The other day I commented, with no particular druthers, on MSNBC's firing of Alec Baldwin. The man's habitual foul slanders were destined to doom the guy's network career, so his termination came as less a surprise than a kind of inexorable fulfillment. Although I didn't much care at the time that MSNBC had sacked Baldwin, I've pondered his firing since, and have vaguely decided--due to one particular--that I was wrong.
Because, at the risk of pulling an Emersonian, hobgobliny consistency, I recalled that I had protested Pat Buchanan's firing by the same network, due to Buchanan's rather steady revelations that he was at least mildly neo-fascistic and, indeed, morbidly xenophobic. Yet I was able to both overlook Buchanan's diseased personal politics and dismiss his narrow stupidities, since, in my opinion, his even older-school abilities at plying disinterested political analysis more than compensated for his episodic paranoia and gleeful authoritarianism.

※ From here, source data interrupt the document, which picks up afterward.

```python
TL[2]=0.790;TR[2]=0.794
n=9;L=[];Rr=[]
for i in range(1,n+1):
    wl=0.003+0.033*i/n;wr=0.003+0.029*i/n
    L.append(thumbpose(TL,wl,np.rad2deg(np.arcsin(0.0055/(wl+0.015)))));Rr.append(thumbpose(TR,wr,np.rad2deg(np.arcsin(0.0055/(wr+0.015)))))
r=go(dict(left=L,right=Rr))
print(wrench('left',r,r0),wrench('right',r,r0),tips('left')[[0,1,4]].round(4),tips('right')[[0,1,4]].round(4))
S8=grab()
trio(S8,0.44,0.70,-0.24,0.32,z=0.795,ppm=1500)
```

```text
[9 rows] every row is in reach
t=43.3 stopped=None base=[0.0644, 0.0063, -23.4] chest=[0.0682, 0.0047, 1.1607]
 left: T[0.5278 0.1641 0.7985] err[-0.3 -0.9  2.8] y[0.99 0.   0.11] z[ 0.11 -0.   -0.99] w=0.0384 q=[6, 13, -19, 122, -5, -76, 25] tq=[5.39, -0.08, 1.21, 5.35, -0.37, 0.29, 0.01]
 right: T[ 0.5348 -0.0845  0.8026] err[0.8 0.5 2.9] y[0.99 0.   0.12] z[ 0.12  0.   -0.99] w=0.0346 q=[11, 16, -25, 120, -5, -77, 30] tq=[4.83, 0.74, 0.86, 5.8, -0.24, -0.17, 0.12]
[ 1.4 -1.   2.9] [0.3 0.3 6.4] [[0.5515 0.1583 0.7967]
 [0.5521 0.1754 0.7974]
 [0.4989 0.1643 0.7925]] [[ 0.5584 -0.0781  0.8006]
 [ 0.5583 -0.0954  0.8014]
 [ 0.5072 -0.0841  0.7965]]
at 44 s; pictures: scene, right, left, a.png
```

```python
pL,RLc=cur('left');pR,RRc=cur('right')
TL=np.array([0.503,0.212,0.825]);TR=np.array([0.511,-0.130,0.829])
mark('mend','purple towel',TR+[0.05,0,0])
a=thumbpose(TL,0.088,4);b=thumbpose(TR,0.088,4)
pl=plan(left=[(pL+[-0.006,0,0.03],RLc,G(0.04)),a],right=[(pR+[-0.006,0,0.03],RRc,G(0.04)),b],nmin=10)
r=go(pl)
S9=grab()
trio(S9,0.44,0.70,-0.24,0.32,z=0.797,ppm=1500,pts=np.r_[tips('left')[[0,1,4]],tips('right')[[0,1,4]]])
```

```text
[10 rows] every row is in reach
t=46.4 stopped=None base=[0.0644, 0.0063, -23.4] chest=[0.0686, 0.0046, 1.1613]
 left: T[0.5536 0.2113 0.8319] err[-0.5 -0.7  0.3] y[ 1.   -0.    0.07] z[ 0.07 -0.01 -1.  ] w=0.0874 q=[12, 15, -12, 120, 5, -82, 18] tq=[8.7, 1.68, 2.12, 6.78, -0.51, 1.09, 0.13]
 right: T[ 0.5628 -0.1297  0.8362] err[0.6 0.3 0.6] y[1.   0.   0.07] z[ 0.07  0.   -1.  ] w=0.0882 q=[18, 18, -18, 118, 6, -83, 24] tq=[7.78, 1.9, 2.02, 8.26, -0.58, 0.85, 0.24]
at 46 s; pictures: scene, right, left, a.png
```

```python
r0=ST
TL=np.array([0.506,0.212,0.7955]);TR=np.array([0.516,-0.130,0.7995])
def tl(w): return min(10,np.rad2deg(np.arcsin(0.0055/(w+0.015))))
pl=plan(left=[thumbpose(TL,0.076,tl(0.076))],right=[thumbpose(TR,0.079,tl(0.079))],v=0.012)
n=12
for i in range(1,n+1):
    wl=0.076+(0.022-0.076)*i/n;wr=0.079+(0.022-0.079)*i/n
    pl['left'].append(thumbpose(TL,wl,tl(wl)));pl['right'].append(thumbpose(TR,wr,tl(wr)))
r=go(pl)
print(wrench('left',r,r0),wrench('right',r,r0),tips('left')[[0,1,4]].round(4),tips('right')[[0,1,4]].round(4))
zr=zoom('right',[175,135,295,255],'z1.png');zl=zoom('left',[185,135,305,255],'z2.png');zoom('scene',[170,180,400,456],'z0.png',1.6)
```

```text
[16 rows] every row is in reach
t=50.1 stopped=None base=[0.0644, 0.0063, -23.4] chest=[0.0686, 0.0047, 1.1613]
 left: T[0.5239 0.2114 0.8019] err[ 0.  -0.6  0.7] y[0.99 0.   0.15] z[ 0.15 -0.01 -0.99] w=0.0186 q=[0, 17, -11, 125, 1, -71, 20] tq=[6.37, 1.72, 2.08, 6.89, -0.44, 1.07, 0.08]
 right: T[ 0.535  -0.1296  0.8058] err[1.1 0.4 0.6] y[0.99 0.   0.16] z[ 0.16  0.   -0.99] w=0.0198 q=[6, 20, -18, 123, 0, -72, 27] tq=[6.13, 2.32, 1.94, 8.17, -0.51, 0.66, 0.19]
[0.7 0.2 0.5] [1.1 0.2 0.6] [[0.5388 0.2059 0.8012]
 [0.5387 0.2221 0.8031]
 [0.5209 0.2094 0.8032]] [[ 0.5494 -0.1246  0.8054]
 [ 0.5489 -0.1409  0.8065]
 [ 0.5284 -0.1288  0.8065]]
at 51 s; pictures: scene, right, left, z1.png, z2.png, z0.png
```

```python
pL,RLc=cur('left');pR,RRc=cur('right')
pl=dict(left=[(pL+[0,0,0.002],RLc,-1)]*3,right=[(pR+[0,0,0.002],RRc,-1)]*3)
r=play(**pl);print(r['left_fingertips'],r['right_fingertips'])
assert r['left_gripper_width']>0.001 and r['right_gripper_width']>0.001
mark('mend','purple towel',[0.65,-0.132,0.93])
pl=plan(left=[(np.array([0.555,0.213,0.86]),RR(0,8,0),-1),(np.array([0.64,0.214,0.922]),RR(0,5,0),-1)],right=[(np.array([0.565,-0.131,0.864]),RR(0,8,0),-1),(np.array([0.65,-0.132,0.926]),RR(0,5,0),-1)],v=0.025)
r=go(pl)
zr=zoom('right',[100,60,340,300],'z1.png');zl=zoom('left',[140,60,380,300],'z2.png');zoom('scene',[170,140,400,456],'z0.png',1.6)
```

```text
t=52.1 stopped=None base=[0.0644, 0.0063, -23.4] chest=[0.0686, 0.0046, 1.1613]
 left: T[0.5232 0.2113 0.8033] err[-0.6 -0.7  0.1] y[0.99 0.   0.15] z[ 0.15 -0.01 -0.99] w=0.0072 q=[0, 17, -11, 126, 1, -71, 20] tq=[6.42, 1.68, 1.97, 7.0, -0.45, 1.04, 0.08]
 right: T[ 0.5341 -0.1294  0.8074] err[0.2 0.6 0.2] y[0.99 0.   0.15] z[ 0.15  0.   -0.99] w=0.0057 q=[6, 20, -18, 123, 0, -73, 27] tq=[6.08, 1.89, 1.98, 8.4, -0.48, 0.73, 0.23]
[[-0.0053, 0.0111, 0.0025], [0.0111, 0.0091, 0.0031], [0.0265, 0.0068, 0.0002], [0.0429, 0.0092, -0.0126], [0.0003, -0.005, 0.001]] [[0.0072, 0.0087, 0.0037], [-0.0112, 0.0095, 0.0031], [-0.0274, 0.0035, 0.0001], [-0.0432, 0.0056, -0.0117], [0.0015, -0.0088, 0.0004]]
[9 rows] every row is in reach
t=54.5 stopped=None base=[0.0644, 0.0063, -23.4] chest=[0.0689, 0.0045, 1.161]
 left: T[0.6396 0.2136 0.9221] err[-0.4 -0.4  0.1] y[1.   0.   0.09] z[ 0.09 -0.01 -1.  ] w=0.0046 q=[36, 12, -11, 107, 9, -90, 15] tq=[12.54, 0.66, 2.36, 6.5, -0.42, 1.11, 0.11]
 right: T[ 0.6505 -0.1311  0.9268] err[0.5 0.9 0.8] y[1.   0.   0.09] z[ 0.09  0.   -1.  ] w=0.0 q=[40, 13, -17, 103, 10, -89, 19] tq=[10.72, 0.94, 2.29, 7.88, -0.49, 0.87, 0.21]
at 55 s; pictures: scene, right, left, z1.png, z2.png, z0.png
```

In the world of cable-network commentary, Buchanan stood virtually alone in his capacity for damning his side and praising the other, assuming such damnation or praise was objectively warranted in the study of tactics. I have come to cringe at the predictability and abject partisan slavishness of network commentators, especially those from my own side. But Buchanan, with all his flaws--and it's undeniable that they ran deep--could stand back from it all and deliver with that old Nixonian steeliness an impersonal reading.
I miss that. And at the time of his firing I protested his dismissal. Yet how in good conscience can I believe that that protest was fair, but also accept as fair the sacking of Baldwin for transgressions no worse than Buchanan's? A studied neo-fascism and explicit ethnic prejudices balanced against a hot-tempered fool's foul mouth?
Andrew Sullivan wrote after Baldwin's firing "that explicitly homophobic slurs directed at actual human beings as a way to degrade them doesn’t have a 'but-he’s-a-liberal' exception." I quite agree. He added, "It’s ugly and would not be tolerated if directed against any other minority group," thus "MSNBC did the right thing."
It's here we enter a very gray area, for while MSNBC perhaps "did the right thing" in firing Baldwin--I remain open to persuasion on this--Sullivan also believed, as I did at the time, that Buchanan's firing was misguided. Observed Sullivan: "That his ideas are often repelling should precisely be why he should stay on MSNBC."
Again, I agree, or rather, agreed. And that's a problem.